Challenging Lean Financial Management: An Alternative Financial Strategy for UoN.

For years, the University of Nottingham (UoN) has prided itself for its low debt levels and low cash reserves as a sign of highly efficient financial management. Yet, when the pandemic hit in March 2020 this lean financial management strategy unravelled. In order not to break the conditions of its Revolving Credit Facility (RCF), the University had to adopt drastic measures. It cut expenses by 15 per cent across the board followed by a Voluntary Redundancy scheme of unprecedented proportions. More than 400 members of staff left the institution. This has meant that workloads for remaining staff have skyrocketed and morale is extremely low.

There has to be a better way and there is.

In this post, we outline why UCU believes that UoN’s approach to its finances is risky, imprudent and unfit for a public, charitable non-profit higher education and research institution. We also introduce UCU’s UoN-Alternative-Financial-Strategy summary Mar2021.pdf .
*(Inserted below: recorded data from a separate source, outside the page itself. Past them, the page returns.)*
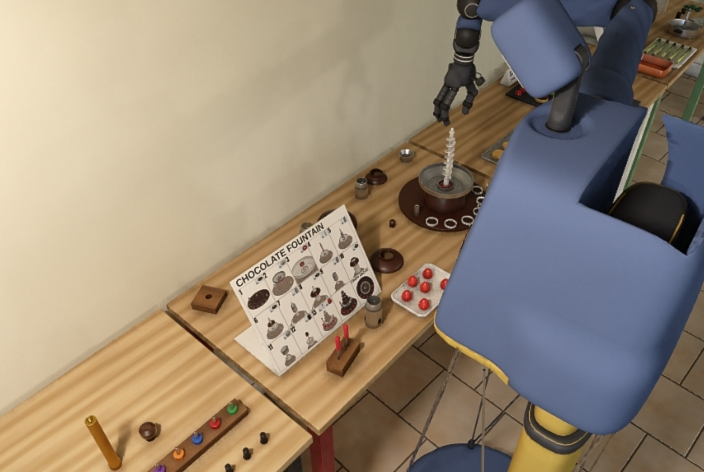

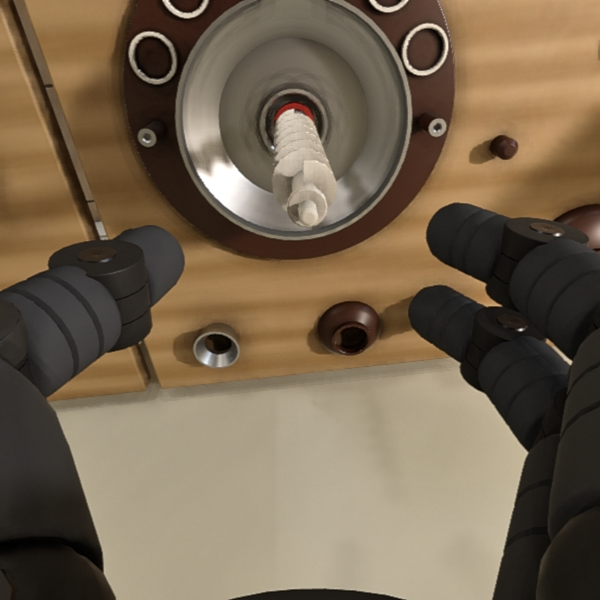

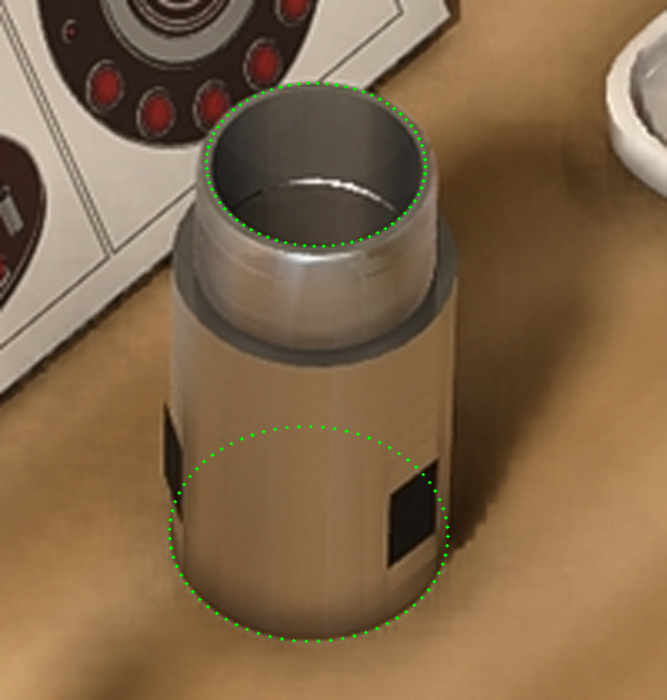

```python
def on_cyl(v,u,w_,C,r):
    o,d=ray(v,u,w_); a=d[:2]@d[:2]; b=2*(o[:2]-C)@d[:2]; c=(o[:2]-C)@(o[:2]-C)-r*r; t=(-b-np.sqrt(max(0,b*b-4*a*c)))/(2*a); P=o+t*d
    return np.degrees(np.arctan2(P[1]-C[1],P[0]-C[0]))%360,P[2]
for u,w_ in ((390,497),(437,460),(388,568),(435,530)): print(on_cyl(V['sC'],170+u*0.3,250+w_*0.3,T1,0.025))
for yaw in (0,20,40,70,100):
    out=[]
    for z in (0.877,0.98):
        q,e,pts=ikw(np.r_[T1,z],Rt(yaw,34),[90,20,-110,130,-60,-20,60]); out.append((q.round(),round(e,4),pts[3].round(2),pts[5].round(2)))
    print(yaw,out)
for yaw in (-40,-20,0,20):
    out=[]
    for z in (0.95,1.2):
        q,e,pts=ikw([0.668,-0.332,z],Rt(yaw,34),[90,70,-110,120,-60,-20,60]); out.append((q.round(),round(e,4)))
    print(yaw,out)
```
Financial management at UoN is a form of ‘lean management’ in two important respects. First, it seeks to reduce costs by minimising interest payments on debt. Instead of drawing on long-term borrowing, it uses surpluses generated from day-to-day activities (teaching, research) to finance capital investment. Second, it seeks to hold low levels of (unproductive) cash, relying on a ‘just in time’ approach to cash flow management. In short, the emphasis is on holding minimum cash and minimum debt.

There are two key consequences of this approach. First, financing major long-term investments, without using long term borrowing, places enormous pressure on the organisation to generate immediate surpluses. This has to be achieved by maximising income generation and minimising costs. In short, labour ‘productivity’ must be increased as lean financial management drives the implementation of lean principles across the whole of the organisation.

Second, low levels of cash reserves make an organisation vulnerable to unanticipated system shocks as there is no buffer or contingency. Rather than hold large cash reserves UoN relies on RCFs to provide for its daily operational liquidity, a kind of ‘overdraft’ facility, whereby bank balances can go negative with the corresponding interest payment. However, RCFs come with stringent conditions, so-called covenants, which the University must meet. If the covenant is violated, banks can request immediate repayment of the total borrowing. If the total borrowing cannot be repaid, the institution can potentially be declared bankrupt. In short, RCFs are highly inflexible when it comes to moments of crisis (see AFS-Technical-Document_Mar2021.pdf ). 

UoN’s risky financial strategy was brutally exposed during the pandemic. In June/July 2020, UoN projected an overall reduction of £150m in income for the next academic year. Budget cuts of 15 per cent were then immediately imposed across all Faculties to achieve savings of £80m overall. The other £70m were made up of VR (the loss of more than 400 jobs); a freeze in pay increments, cost of living increases and promotions; a temporary suspension of most capital investment and some additional borrowing.

Those who thought that UoN might learn from its mistakes were sadly mistaken. Instead of changing financial strategy, the University intends to maintain and even extend its lean financial management. Indeed, it plans to carry out its ambitious investment project of about £430m, and will do so through increasing its annual turnover by nearly £200m on pre-Covid levels – namely to £880m. The only way the University can make this happen is by making the 15 per cent budget cuts permanent. This will mean further increases in workloads, which will have a profoundly detrimental impact on staff health and on student experience.

UCU Nottingham believes that there are financial alternatives, and these need to be guided by a commitment to prioritising people and not some form of ‘profitability’. We demand that UoN abandon its ‘lean financial management’ and replace it with a strategy based on careful, long-term borrowing for key investment projects. We further demand that decisions around investments be made through broad consultation amongst staff and finalised in a democratic decision-making process that involves the university community (universitas) as a whole.

And, finally, we demand that the University agrees a budget for 2021-22 that reflects the principles and approach set out in UCU’s Alternative Financial Strategy.